Cooper: Did you see any shift in attitude of the way people spoke to you?
Manchester: I think so. There’s no way to deny that there’s that nuanced—either people will talk a little louder (laughs) or articulate a little more (laughs). Personally, it was just more exhausting to get around. I had very kind people helping me out. I would be put in that motorized scooter in the grocery store. But it was still a lot, because it just took—I was not used to—as a race, we don’t realize how much energy it takes just to live. When we are compromised in any way, we really don’t realize what we take for granted and how to live with intention is much more fruitful as a way to live because it could be gone.
Cooper: There is also an unconscious bias that seems to permeate our society. The nonprofit ABILITY Corps that we support created abilityEntertainment. It connects talent with disabilities and the entertainment industry.

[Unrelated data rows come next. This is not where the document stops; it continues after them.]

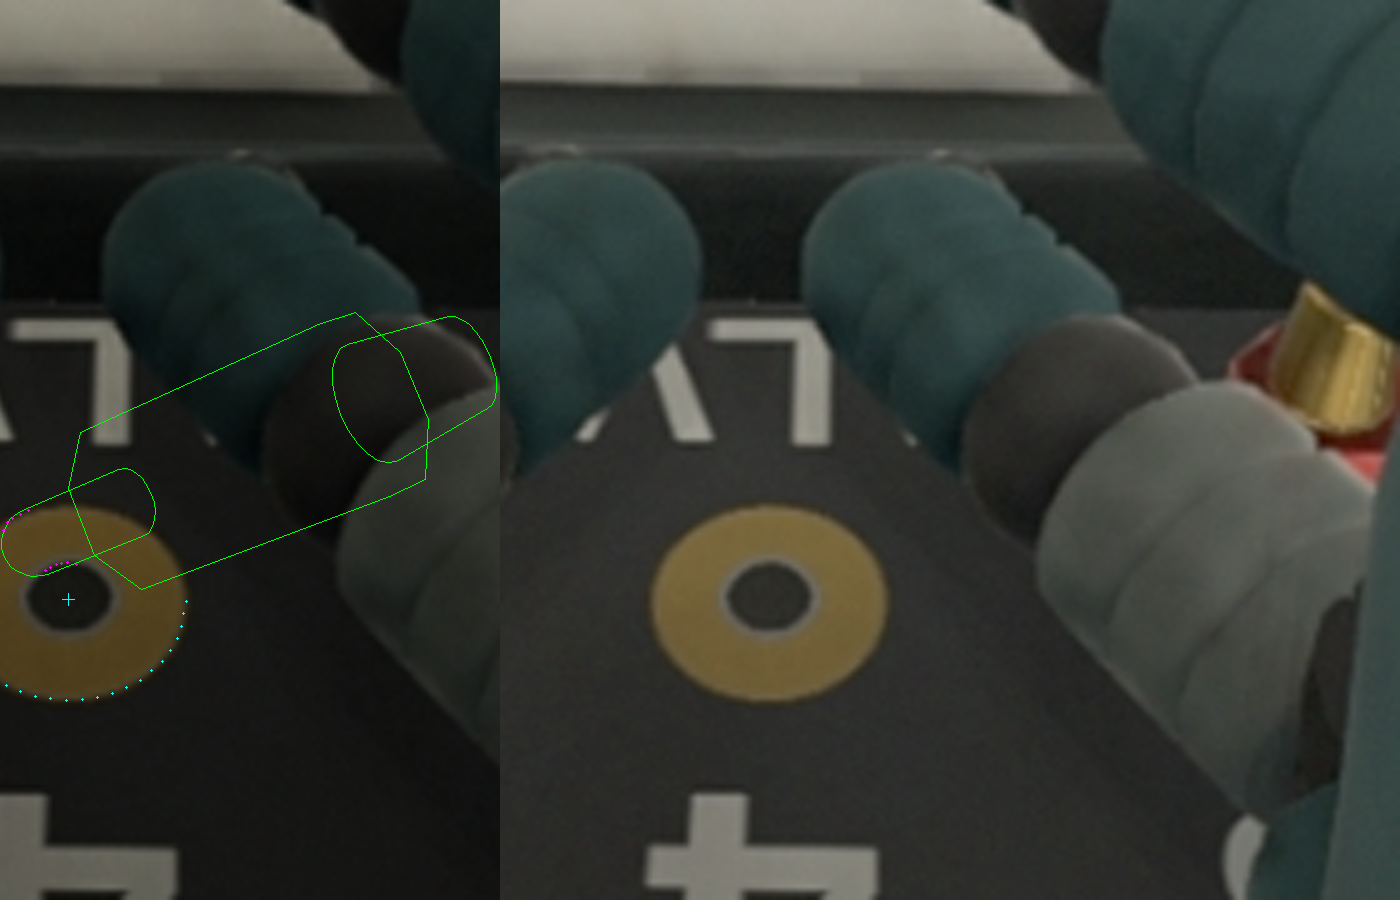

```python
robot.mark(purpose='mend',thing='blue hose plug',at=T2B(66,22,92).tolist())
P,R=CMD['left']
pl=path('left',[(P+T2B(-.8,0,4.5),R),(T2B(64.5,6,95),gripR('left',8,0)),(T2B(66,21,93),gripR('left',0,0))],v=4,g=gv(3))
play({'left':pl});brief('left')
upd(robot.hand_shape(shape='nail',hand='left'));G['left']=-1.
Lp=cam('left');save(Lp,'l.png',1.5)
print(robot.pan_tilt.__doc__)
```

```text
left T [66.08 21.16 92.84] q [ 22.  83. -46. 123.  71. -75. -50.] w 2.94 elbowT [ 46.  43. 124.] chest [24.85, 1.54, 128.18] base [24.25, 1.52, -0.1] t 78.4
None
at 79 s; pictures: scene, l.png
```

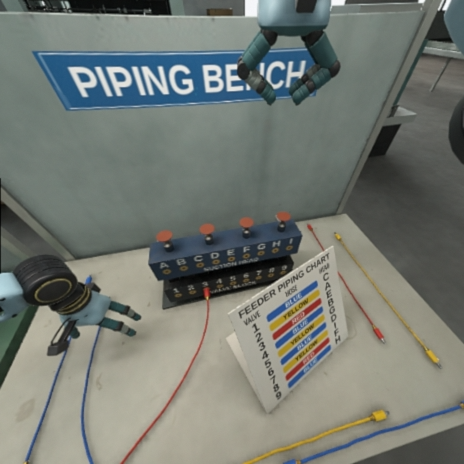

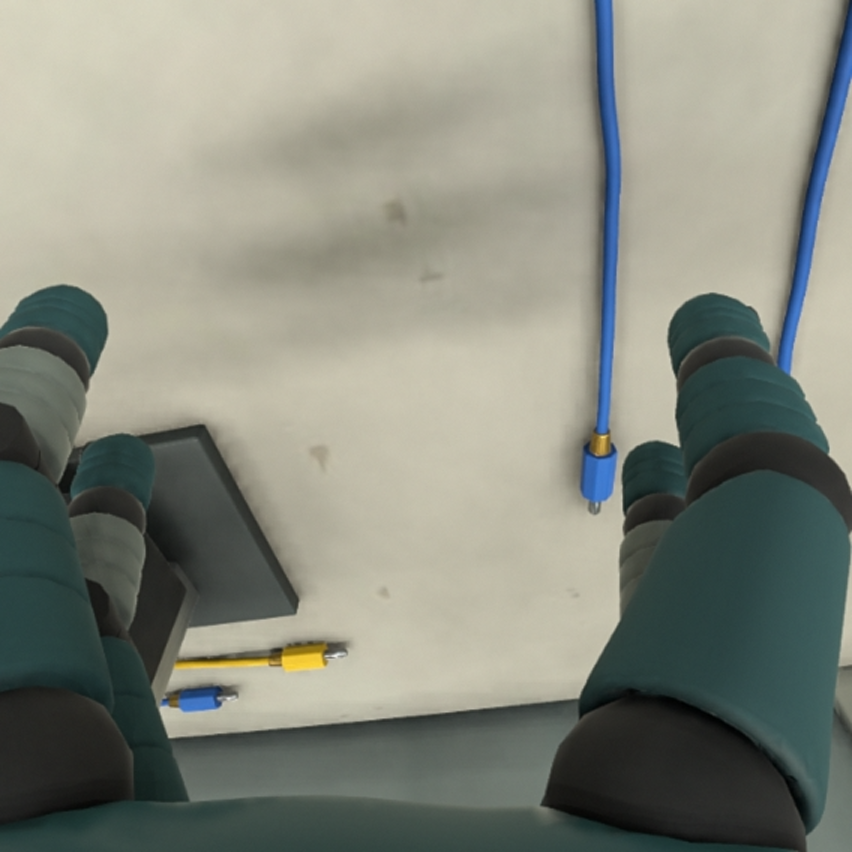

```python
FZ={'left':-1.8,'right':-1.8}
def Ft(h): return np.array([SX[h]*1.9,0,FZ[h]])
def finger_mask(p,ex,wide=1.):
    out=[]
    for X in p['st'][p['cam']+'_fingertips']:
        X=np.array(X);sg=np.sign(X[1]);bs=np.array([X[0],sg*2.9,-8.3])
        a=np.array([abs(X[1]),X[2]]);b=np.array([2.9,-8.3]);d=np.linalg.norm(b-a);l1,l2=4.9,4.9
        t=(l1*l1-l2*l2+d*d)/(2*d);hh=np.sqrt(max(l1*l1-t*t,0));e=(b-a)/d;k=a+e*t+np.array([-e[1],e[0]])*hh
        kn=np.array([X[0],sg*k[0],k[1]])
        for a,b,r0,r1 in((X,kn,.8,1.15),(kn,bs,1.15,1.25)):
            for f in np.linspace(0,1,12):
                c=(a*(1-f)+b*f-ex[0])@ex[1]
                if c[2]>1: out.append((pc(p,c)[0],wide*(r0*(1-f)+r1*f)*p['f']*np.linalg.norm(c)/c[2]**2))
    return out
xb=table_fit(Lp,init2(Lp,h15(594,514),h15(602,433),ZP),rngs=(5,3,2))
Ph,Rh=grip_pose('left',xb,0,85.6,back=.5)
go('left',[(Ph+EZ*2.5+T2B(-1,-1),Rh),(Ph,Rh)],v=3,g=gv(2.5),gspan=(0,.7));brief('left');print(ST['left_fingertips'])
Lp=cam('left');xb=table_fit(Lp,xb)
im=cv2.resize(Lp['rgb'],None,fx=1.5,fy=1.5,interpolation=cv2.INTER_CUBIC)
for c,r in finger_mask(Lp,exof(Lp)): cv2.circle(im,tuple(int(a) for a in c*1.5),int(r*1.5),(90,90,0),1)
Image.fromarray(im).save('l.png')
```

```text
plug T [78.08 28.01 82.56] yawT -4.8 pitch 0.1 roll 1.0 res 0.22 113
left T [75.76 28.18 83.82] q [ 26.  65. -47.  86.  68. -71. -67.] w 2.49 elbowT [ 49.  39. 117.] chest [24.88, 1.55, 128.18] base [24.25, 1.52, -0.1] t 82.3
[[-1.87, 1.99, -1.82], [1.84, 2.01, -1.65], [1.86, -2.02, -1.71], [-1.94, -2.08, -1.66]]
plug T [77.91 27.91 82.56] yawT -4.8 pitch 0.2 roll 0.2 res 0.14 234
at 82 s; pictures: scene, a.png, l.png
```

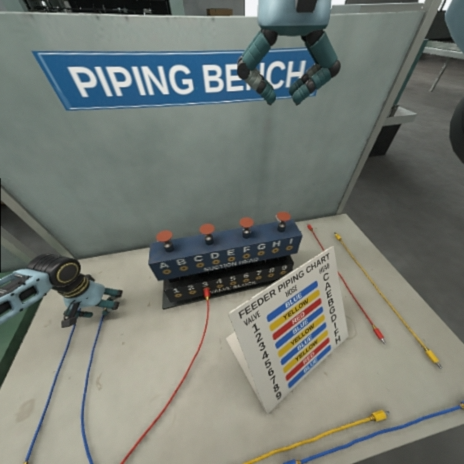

Manchester: Sure. I look forward to scouring your website to look for singing actors who are chair- or crutch-abled.
Cooper: There are thousands of talented people.
Martirosyan: Do you have a project coming up?
Manchester: Yes. I wrote a musical in the ’90s called “I Sent a Letter To My Love,” where the lead male character had polio. He was left with a chair, and it’s part of the plot line. We had tried and tried and tried to find a wheelchair actor who could sing my music, and a) it was very difficult to locate a company that was ability-centric, and/or the theater, this was before the ADA, there were no ramps. It was all of that, and I thought, “Man, I’m going to let this pass in this moment, because I’ve got to get this show up.” It ran off-Broadway for a while, and then it had another production outside of Boston.
There’s talk about doing it again, which would be lovely, and I said, “This is not even a discussion.” And everybody agreed. I was saying that there is a wonderful young actor who is just extraordinary. He’s been on YouTube and you can see him perform. I forget his name right now. He’s in a chair. He can walk with crutches, but he’s in a chair and he can sing his face off. Hopefully when we get a production—we will access your website.